Master wasn't a believer in church but he let us have church. My we'd have happy times singing an shouting. They'd have church when dey had a preacher and prayer meeting when dey didn't.
Slaves didn't leave de plantation much on 'count of de Patrollers. De patroller was low white trash what jest wanted a excuse to shoot niggers. I don't think I ever saw one but I heard lots of 'em.
I don't believe in luck charms and things of the such. Iffen you is in trouble, there ain't nothing gonna save you but de Good Lawd. I heard of folks keeping all kind of things for good luck charms. When I was a child different people gave me buttons to string and we called them our charm string and wore 'em round our necks. If we was mean dey would tell us "Old Raw Head and Bloody Bones" would git us. Grand mammy told us ghost stories after supper, but I don't remember any of dem.
I never did know I was a slave, 'cause I couldn't tell I wasn't free. I always had a good time, didn't have to work much, and allus had something to eat and wear and that was better than it is with me now.
When de War was over old Master told us we was free. Mammy she say, "Well, I'm heading for Texas." I went out and old Master ask me to bring him a coal of fire to light his pipe. I went after it and mammy left pretty soon. My pappy wouldn't leave old Master right then but old Master told us we was free to go where we pleased, so me an' pappy left and went to Texas where my mammy was. We never saw old Master any more. We stayed a while in Texas and then come back to de Indian Territory.
Abe Lincoln was a good man, everybody liked him. See, I've got his picture. Jeff Davis was a good man too, he just made a mistake. I like Mr. Roosevelt, too.
Oklahoma Writers' Project Ex-Slaves
HENRY F. PYLES Age 81 yrs.
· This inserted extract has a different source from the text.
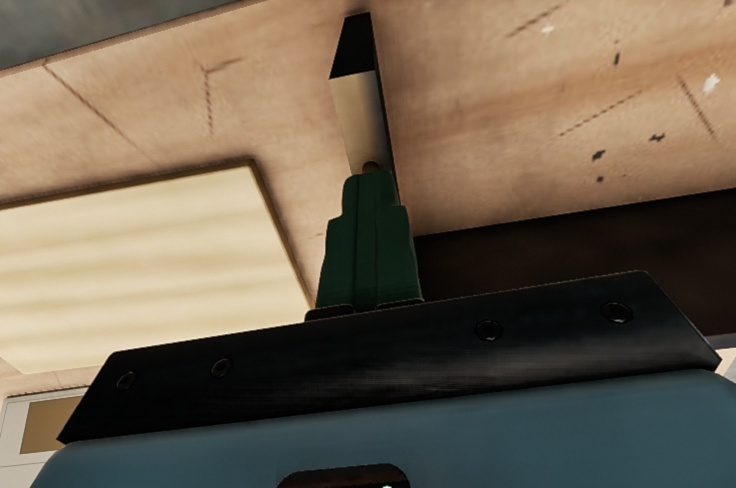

Tulsa, Okla.
Little pinch o' pepper---- Little bunch o' wool----
Mumbledy--Mumbledy----
Two, three Pammy Christy beans---- Little piece o' rusty iron----
Mumbledy--Mumbledy----
Wrop it in a rag and tie it wid hair, Two fum a hoss an' one fum a mare----
Mumbledy, Mumbledy, Mumbledy----
Wet it in whiskey Boughten wid silver; Dat make you wash so hard your sweat pop out, And he come to pass, sho'!
That's how the niggers say old Bab Russ used to make the hoodoo "hands" he made for the young bucks and wenches, but I don't know, 'cause I was too trusting to look inside de one he make for me, and anyways I lose it, and it no good nohow!
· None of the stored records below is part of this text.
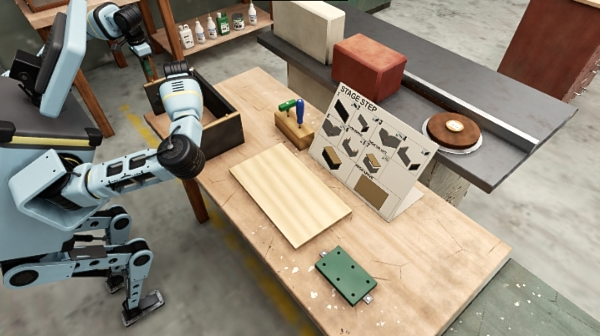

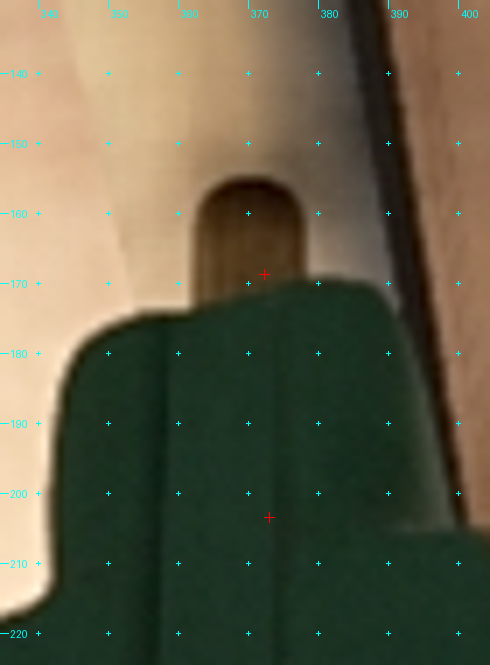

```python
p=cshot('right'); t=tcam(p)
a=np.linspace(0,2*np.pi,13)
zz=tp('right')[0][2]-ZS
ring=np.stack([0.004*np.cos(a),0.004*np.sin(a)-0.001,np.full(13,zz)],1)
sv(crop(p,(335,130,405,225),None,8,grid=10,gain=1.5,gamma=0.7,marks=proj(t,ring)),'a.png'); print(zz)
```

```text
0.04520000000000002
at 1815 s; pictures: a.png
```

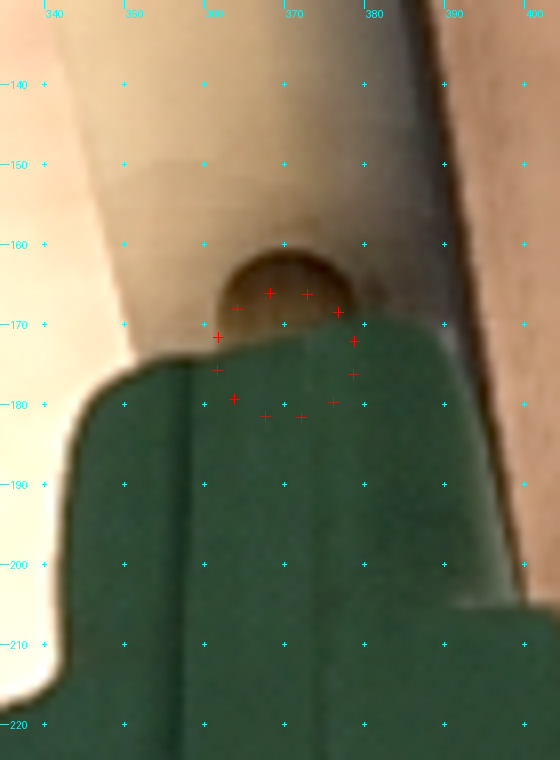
Old Bab Russ live about two mile from me, and I went to him one night at midnight and ask him to make me de hand. I was a young strapper about sixteen years old, and thinking about wenches pretty hard and wanting something to help me out wid the one I liked best.
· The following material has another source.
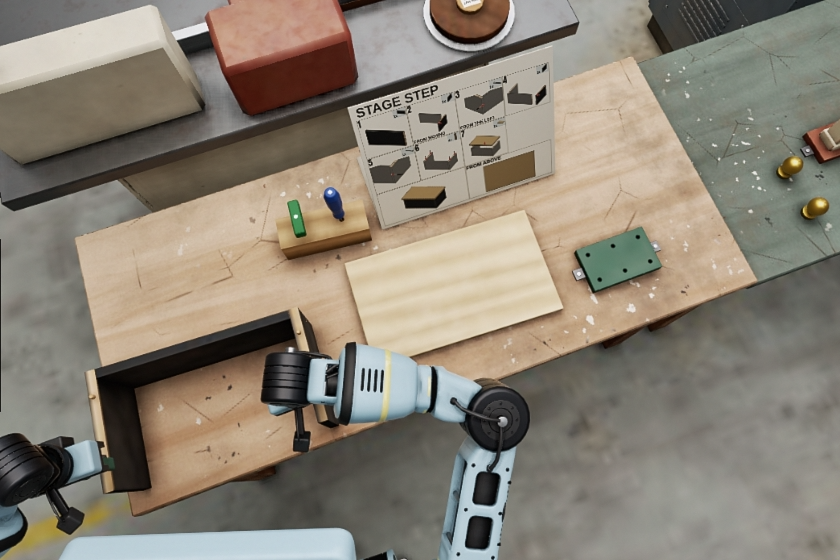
Old Bab Russ charge me four bits for dat hand, and I had to give four bits more for a pint of whiskey to wet it wid, and it wasn't no good nohow!
Course dat was five-six years after de War. I wasn't yet quite eleven when de War close. Most all the niggers was farming on de shares and whole lots of them was still working for their old Master yet. Old Bab come in there from deep South Carolina two-three years befo', and live all by hisself. De gal I was worrying about had come wid her old pappy and mammy to pick cotton on de place, and dey was staying in one of de cabins in the "settlement", but dey didn't live there all de time.
I don't know whether I believed in conjure much or not in dem days, but anyways I tried it that once and it stirred up sech a rumpus everybody called me "Hand" after that until after I was married and had a pack of children.
Old Bab Russ was coal black, and he could talk African or some other unknown tongue, and all the young bucks and wenches was mortal 'fraid of him!
Well sir, I took dat hand he made for me and set out to try it on dat gal. She never had give me a friendly look even, and when I would speak to her polite she just hang her head and say nothing!